American Freedom and Catholic Power
- Author: Paul Blanshard
- Language: English
- Subject: Catholic Church in the United States
- Published: 1949
- Publication place: United States
- Media type: Print

= American Freedom and Catholic Power =

Book by Paul Blanshard

American Freedom and Catholic Power is an anti-Catholic book by American writer Paul Blanshard, published in 1949 by Beacon Press. Blanshard asserted that America had a "Catholic problem" in that the Church was an "undemocratic system of alien control". The book has been described as propaganda and as "the most unusual bestseller of 1949–1950". Some reviewers thought that the book incorporated nativist sentiments into its anti-Catholicism, including that the Church was a foreign power in America determined to dominate the world. In the prologue, Blanshard said that he was not opposed to the Catholic religion or to Catholic Americans, but that the church's hierarchy had an undue influence on legislation, education and medical practice.

The book began as a controversial series of articles in The Nation that set the Archbishop of New York against Eleanor Roosevelt. Despite some resistance, it became a bestseller, winning praise from well-known intellectuals. Catholic writers denounced it as bigoted and based on longstanding Protestant bias.

==Writings in The Nation==
Blanshard started doing the research behind the book in 1946 when he became concerned about the influence of Catholic doctrine on the practice of obstetrics. In the late 1940s, he published a series of articles that questioned and criticized specific activities and goals of the Catholic Church in the United States. Cardinal Francis Spellman, the Archbishop of New York, pressured New York school libraries to cancel subscriptions to The Nation, an action denounced by Eleanor Roosevelt. The series of articles formed the basis for the book published by Beacon Press in their book series entitled Series in Freedom and Power.

==Reception and criticism==
When the book was released, The New York Times refused to accept advertising for the book and many bookstores refused to carry it. However, the book sold 240,000 copies in its first edition. It was praised by John Dewey, Albert Einstein, Bertrand Russell, Henry Sloane Coffin, and Horace Kallen as well as scholarly reviewers. A work of rebuttal, Catholicism and American Freedom was written by James M. O'Neill and published in 1952. Blanshard's rejoinder to O'Neill and others was the pamphlet My Catholic Critics. Blanshard published a second edition that updated the book. Blanshard was later a vocal admirer of John F. Kennedy.
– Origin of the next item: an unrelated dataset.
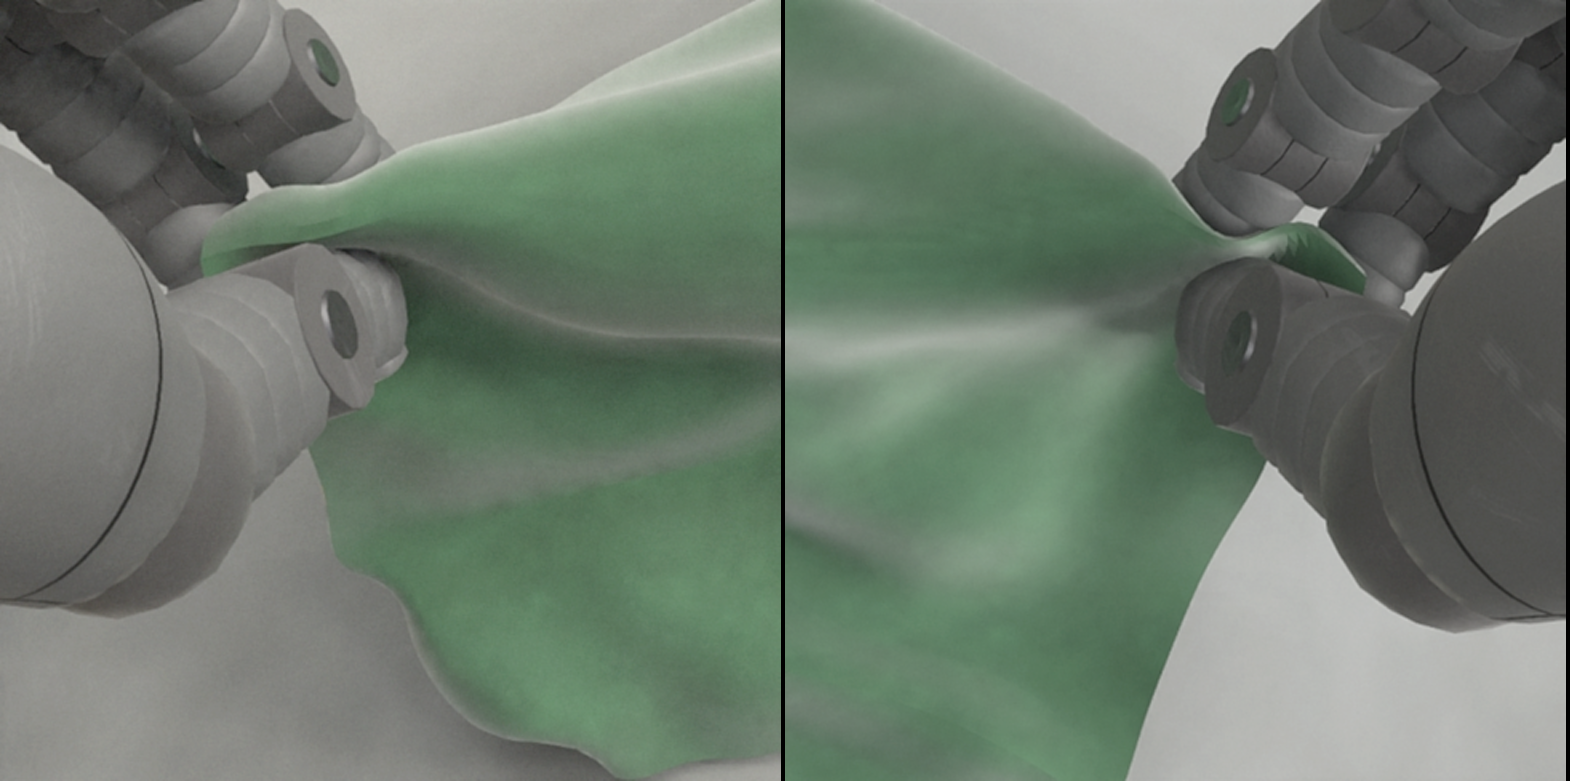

William A. Donohue of the Catholic League for Religious and Civil Rights calls it a "hate-filled" book that raised the "old canard of 'dual loyalties'" and included such "rubbish" as Blanshard's "Catholic Plan for America", which purportedly entailed "seizing the government, repealing the First Amendment, outlawing divorce, and making the pope the president's official superior". Philip Jenkins, the Protestant author of The New Anti-Catholicism: The Last Acceptable Prejudice, notes that the book contains echoes of the views of the American Protective Association and the Ku Klux Klan and, although Blanshard's plan of "resistance" to Catholicism did not prescribe the violence of those earlier anti-Catholic predecessors, that in the shadow of World War II readers would read the word resistance to have such an implication.
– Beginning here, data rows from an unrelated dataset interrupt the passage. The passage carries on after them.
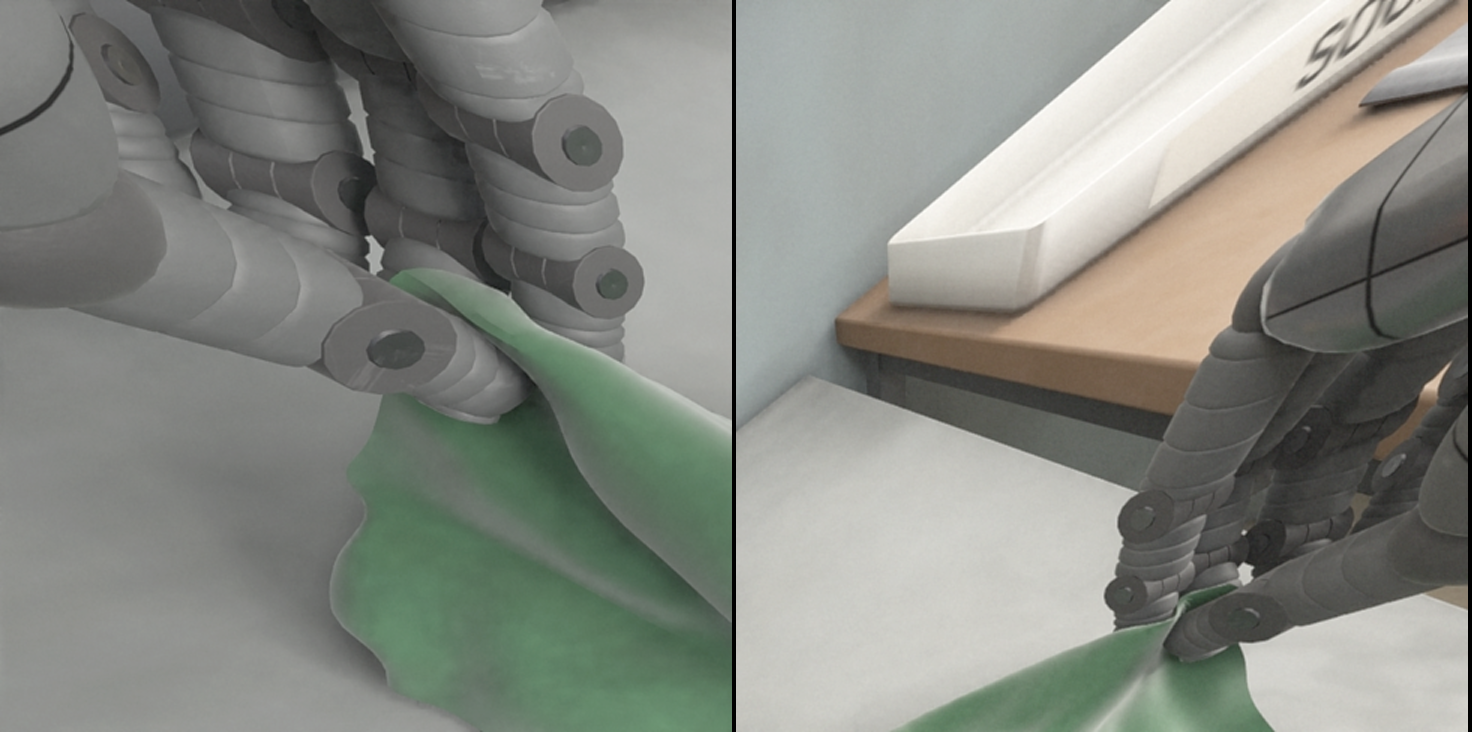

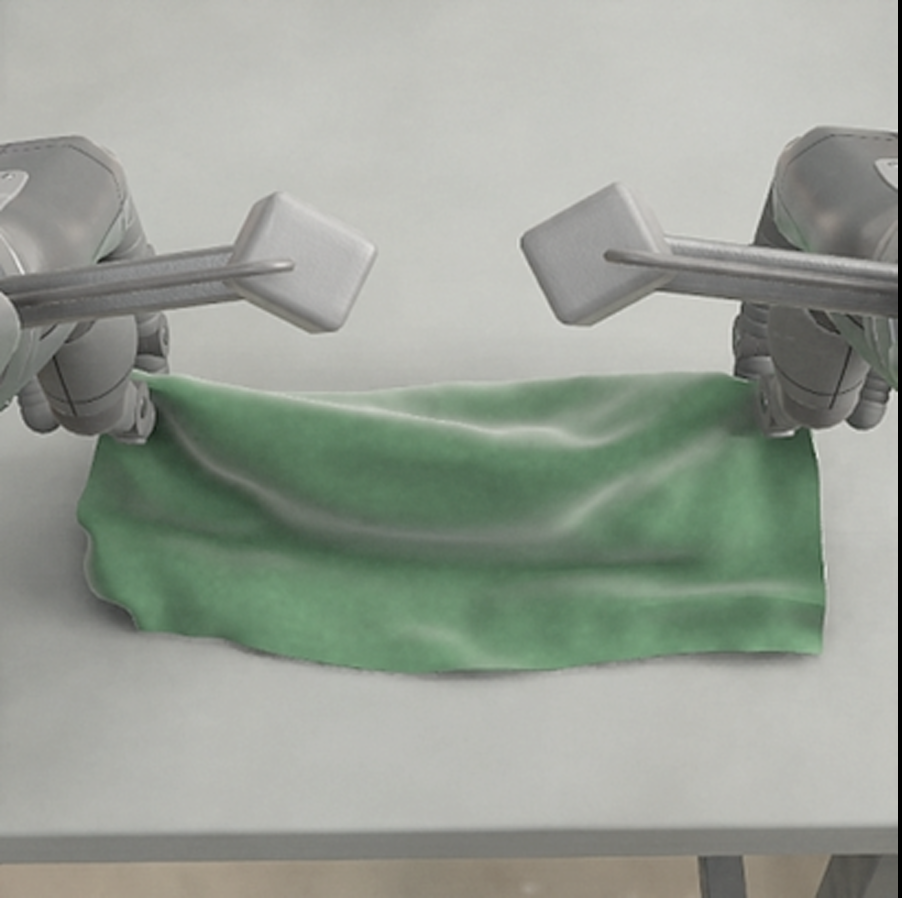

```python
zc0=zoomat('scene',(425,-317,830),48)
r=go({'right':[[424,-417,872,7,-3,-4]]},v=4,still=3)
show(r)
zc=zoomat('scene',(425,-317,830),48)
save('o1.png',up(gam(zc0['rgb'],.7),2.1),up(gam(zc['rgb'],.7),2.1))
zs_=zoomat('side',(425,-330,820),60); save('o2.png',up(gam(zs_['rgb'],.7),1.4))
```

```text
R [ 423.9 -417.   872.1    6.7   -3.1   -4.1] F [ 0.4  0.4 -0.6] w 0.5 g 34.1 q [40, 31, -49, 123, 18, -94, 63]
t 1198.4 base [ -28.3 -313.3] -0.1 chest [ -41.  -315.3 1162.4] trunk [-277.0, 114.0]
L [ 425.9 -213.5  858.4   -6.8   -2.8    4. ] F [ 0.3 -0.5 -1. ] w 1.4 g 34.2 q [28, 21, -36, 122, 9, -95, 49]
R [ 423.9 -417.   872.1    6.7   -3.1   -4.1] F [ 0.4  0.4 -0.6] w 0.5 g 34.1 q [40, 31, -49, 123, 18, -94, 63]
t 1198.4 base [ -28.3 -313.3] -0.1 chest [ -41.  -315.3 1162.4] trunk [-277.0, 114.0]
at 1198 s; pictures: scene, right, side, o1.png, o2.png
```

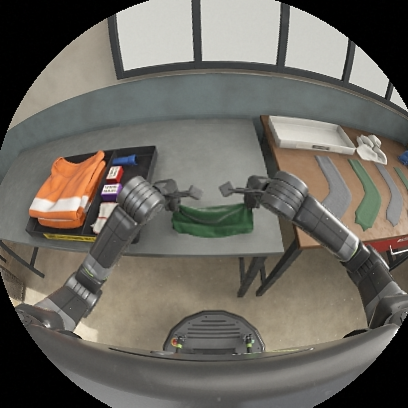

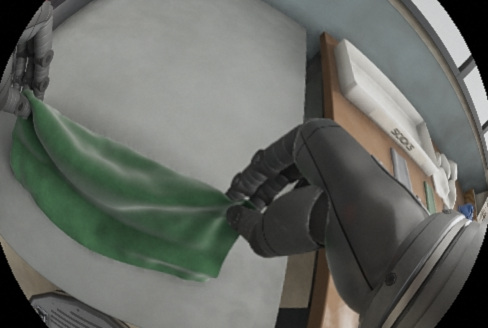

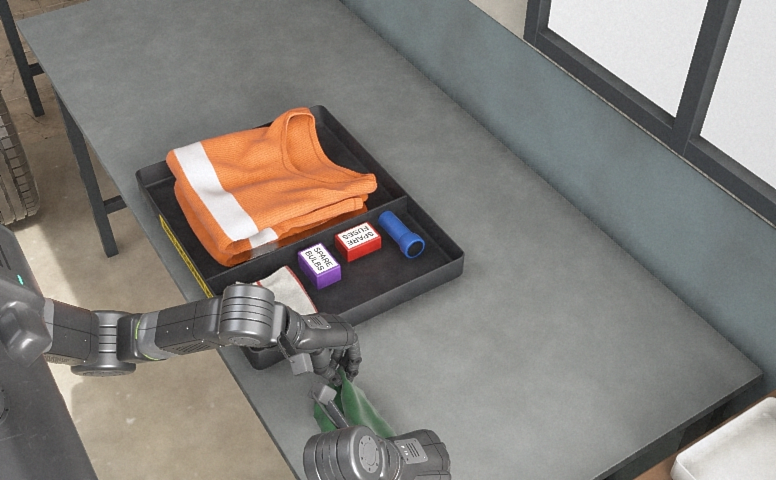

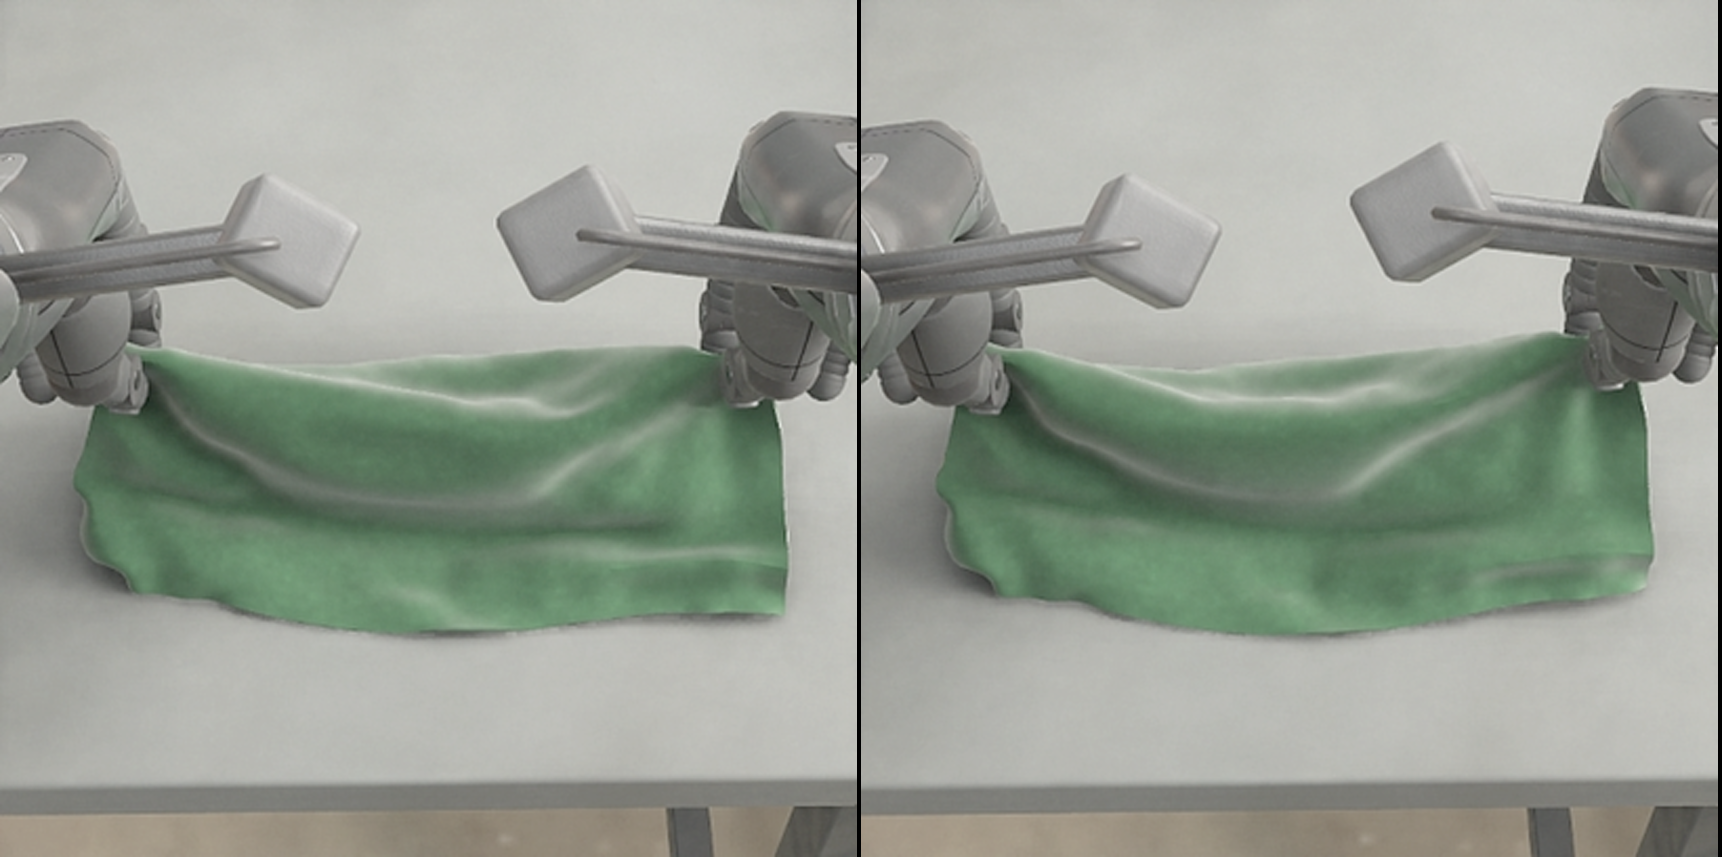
Catholic author Robert Lockwood states the work essentially makes a secularist argument, despite having its foundation in English anti-Catholicism of a Protestant variety.

==Second edition, 1958==
Beacon Press released a revised, second edition in 1958. In the Preface to the Revised Edition, Blanshard wrote:

"It is almost ten years since American Freedom and Catholic Power was published as a book, and somewhat more than a decade since major portions of this work appeared in magazine form. I express my appreciation to those American and foreign readers (several millions) who made possible the miraculous passage of this book through the vicissitudes of twenty-six printings in this country and abroad.
– No book in recent years has drawn a heavier barrage from ecclesiastical batteries. The work is often called "controversial" – and I "the dean of American controversy". I do not care to repudiate the title, since I regard controversy in a good cause as entirely honorable. – It is my purpose here to bring all factual statements up to date, to cover the most dramatic and significant events in the battle of Catholic power during the past decade, and to add to the narrative more abundant documentation so that every controversial assertion may be supported by the latest items of evidence from Catholic sources.

In the Second Edition, Blanshard included three issues that he said any Catholic candidate for the U.S. Presidency must address: "the Catholic boycott of public schools, the drive of Catholic bishops for public funds, and the appointment of a Vatican ambassador."